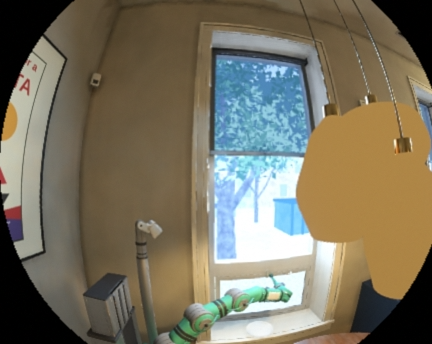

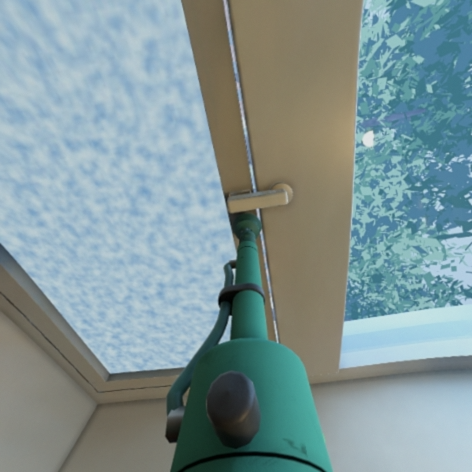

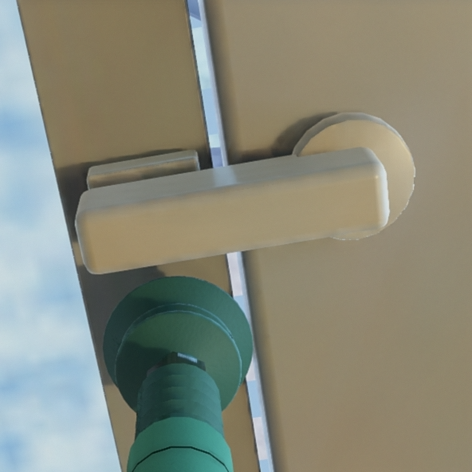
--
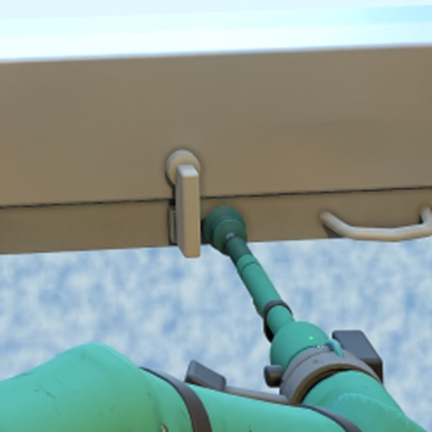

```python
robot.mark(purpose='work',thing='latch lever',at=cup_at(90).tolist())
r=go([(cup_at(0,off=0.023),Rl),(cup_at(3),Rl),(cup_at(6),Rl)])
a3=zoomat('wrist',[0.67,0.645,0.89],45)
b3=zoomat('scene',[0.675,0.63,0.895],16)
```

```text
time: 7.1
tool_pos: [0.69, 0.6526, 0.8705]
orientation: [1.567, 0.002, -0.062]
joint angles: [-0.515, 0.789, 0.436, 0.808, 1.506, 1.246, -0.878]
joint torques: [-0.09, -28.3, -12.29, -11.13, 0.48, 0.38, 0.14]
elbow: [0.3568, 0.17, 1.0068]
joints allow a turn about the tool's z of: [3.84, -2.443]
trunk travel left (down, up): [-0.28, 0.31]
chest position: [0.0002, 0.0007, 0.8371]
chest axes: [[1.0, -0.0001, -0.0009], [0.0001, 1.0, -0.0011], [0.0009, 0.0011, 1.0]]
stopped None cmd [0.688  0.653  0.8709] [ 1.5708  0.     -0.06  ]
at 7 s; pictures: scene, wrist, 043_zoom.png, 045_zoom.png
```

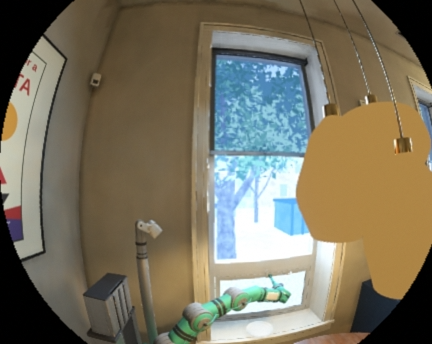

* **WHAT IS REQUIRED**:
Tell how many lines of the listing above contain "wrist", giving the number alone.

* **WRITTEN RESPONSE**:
2